Look son, I’m sorry to be the one to tell you this. Your MacBook—he hasn’t been feeling very well lately. It could be a bad update or maybe the way you dropped him down three flights of stairs, we may never know for sure. We’re going to have to put him to sleep.
But what kind of sleep? You may not know, but there’s more than one way to skin sleep a Mac. To explain to us the differences, Rob “I don’t sleep…I wait” Griffiths has posted this informative set of tips on the Mac OS X Hints blog.
Turns out that there are no less than five sleep modes for your Mac, each denoted by a number:
0 - Old style sleep mode, with RAM powered on while sleeping, safe sleep disabled, and super-fast wake.You can switch among them using the pmset command, as Rob explains in his article.
1 - Hibernation mode, with RAM contents written to disk, system totally shut down while “sleeping,” and slower wake up, due to reading the contents of RAM off the hard drive.
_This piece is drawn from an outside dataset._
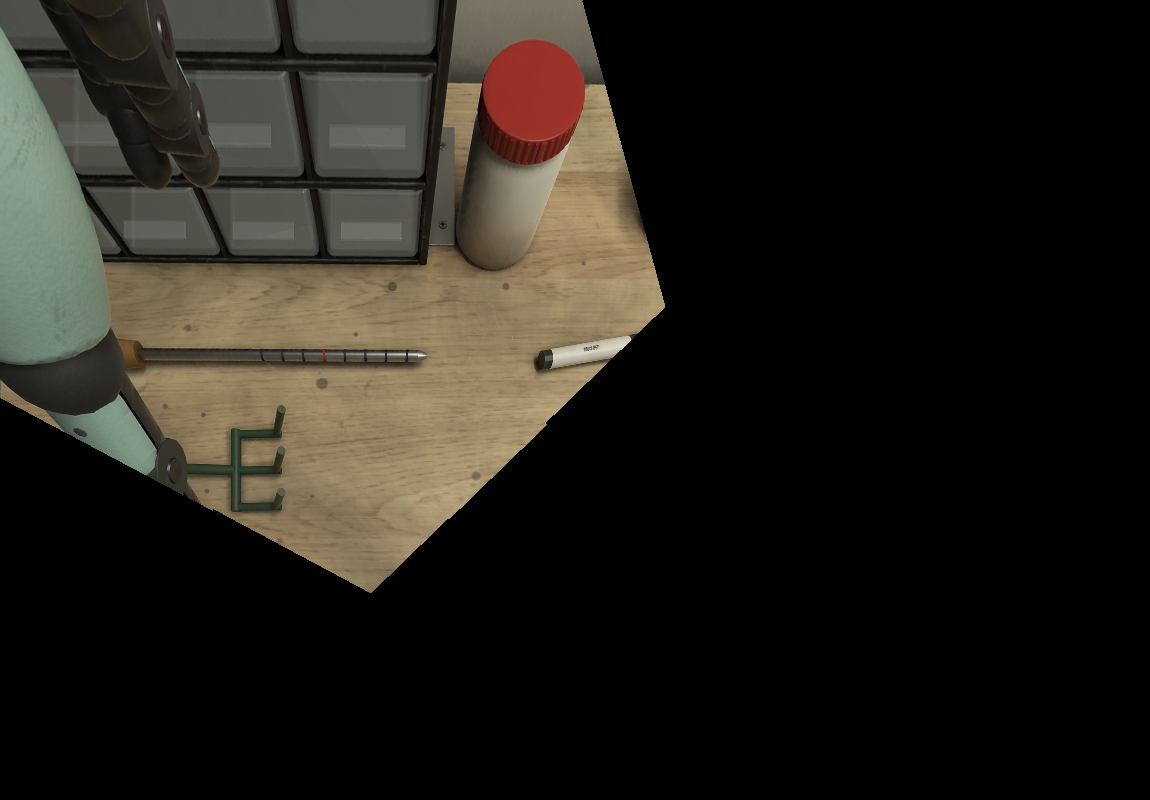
3 - The default mode on machines introduced since about fall 2005. RAM is powered on while sleeping, but RAM contents are also written to disk before sleeping. In the event of total power loss, the system enters hibernation mode automatically.
5 - This is the same as mode 1, but it’s for those using secure virtual memory (in System Preferences -> Security).
7 - This is the same as mode 3, but it’s for those using secure virtual memory.
I’ve had no problems with the default mode (3) on my MacBook—it works swell, and my Mac both sleeps and wakes with reasonable alacrity (somewhere, Macworld editor Dan Frakes is mocking me for using another English major word). Anyone a serious proponent of any of the other modes?